Marriage is the last thing on my mind. Half my salary is going to that conniving bitch who is stealing my money. Ati child support! The other half is going to the Platoon Sergeant’s daughter. I hope she will flush it, as we agreed, otherwise, her father will take me to court for defilement if he doesn’t kill me in Somalia and blame it on the enemy.
I have made up my mind. I want, no, I need, to go Somalia. African Union allowance is a tidy sum, not to be sniffed at. I will be away from all the madness. I might as well die over there and not worry about that gold digger.
“Then I will take you to Nyumba ya Wazee …”
“What?” she screams. She shuffles her unruly hair, throws her hands up, and begins to wail. “In all my life I never thought you would insult me that way.”
“How have I insulted you?” But she doesn’t hear me. She is hysterical.
“Did I take you to a children’s home when you were born? I took care of you, nursed you.”
“It’s not like that …”
“Don’t tell me what it is like. Now you don’t value me, your mother. You want to stash me in a home for the elderly, suppose I took you to a children’s home, where would you be today.”
She is almost going berserk, and for an instant, I fear she will drop dead, like her husband.
I don’t know what to do, what to say. Instead of calming her, I recoil and watch her. If I feel I’m not going to get out, I remind myself. I want to live free, happy, not a normal life. If you’re not there life will move on, I affirm to myself. She will take care of herself.

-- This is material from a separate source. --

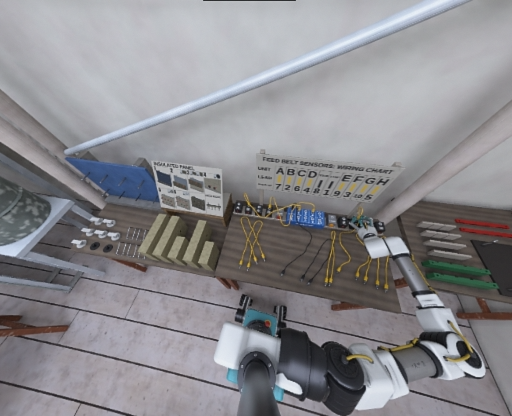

When I stand to go, the first step is the hardest, but I take it. All I am thinking is I want to get myself out of the curse of being her ‘only child’. My spirit is bubbling from deep inside. It is that liberating. I will go and forget I had an elderly mother. I won’t look back, I decide. Even when, and if, she realizes that daughters too are children who can take care of their parents, I won’t come back, I tell myself. I am getting away from the curse, taking back my life.